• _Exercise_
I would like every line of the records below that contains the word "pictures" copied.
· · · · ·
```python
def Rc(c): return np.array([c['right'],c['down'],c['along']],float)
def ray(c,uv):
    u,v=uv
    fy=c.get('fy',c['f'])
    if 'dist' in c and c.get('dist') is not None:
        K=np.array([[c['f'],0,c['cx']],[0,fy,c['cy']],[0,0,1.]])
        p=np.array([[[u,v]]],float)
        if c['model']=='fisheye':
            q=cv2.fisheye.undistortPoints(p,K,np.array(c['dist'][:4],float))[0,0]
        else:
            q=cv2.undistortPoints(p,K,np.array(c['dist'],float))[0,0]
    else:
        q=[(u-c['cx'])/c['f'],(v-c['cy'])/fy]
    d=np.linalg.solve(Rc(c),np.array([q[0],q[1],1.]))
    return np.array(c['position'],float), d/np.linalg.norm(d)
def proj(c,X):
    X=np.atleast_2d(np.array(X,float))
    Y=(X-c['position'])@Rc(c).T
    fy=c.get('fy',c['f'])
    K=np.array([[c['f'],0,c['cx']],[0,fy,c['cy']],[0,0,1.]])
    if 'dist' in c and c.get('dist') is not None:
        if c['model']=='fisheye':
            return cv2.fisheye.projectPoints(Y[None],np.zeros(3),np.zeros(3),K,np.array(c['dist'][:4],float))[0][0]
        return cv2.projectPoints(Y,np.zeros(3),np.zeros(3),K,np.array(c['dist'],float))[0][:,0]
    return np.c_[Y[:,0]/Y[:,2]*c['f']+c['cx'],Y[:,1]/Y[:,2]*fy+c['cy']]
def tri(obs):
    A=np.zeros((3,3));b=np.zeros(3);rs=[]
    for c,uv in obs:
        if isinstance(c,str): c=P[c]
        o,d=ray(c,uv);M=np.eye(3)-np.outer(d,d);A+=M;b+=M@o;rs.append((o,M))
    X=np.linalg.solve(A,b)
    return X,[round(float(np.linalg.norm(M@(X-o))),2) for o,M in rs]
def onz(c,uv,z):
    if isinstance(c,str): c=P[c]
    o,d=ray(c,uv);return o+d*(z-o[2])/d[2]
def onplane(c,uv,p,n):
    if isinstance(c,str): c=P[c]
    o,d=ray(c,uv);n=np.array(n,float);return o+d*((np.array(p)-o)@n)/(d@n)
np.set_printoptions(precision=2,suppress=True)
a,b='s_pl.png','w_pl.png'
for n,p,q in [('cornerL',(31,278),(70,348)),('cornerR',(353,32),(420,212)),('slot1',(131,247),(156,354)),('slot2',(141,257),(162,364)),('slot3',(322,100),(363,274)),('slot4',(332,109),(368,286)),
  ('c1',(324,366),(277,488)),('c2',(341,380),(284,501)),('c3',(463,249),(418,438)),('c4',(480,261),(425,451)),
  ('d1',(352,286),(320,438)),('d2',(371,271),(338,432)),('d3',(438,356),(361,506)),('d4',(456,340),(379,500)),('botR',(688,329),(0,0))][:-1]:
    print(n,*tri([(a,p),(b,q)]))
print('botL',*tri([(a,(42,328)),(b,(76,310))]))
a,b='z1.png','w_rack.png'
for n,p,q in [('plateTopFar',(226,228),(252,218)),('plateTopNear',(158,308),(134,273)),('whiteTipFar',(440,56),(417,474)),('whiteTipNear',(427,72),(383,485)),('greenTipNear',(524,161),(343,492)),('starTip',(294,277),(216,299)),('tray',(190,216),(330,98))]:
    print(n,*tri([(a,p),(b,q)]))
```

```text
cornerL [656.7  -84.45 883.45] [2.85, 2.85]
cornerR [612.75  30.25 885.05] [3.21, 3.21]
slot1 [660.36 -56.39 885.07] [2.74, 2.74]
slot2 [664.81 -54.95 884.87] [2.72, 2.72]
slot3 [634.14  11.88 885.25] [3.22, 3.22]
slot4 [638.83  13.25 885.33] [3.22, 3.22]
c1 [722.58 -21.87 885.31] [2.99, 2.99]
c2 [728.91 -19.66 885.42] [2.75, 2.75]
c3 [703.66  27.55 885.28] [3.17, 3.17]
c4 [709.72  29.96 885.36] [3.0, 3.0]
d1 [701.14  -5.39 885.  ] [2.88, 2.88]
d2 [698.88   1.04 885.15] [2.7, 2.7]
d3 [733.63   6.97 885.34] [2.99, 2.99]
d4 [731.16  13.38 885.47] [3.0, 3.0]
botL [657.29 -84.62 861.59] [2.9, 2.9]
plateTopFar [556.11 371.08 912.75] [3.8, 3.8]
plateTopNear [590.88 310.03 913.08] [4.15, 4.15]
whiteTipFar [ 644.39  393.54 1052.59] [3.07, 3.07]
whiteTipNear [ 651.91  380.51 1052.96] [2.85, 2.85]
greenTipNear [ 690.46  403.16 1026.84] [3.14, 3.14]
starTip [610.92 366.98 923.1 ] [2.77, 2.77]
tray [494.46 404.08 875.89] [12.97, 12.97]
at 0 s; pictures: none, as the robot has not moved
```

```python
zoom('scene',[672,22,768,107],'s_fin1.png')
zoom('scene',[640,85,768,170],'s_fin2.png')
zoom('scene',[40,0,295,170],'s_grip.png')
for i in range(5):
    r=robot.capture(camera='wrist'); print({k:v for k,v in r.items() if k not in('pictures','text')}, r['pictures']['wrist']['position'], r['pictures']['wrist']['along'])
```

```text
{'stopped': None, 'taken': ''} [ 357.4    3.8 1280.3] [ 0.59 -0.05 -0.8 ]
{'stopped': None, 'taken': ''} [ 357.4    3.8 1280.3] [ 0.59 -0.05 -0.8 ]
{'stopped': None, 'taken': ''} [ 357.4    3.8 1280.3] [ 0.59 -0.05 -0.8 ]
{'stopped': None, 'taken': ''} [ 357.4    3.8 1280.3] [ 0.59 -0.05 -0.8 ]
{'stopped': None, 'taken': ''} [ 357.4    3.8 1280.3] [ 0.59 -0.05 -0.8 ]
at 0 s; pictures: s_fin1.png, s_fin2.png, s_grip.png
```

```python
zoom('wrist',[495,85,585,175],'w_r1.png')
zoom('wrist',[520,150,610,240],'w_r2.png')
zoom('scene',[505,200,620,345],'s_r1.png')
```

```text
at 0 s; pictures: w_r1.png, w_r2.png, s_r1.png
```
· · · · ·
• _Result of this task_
at 0 s; pictures: none, as the robot has not moved
    r=robot.capture(camera='wrist'); print({k:v for k,v in r.items() if k not in('pictures','text')}, r['pictures']['wrist']['position'], r['pictures']['wrist']['along'])
at 0 s; pictures: s_fin1.png, s_fin2.png, s_grip.png
at 0 s; pictures: w_r1.png, w_r2.png, s_r1.png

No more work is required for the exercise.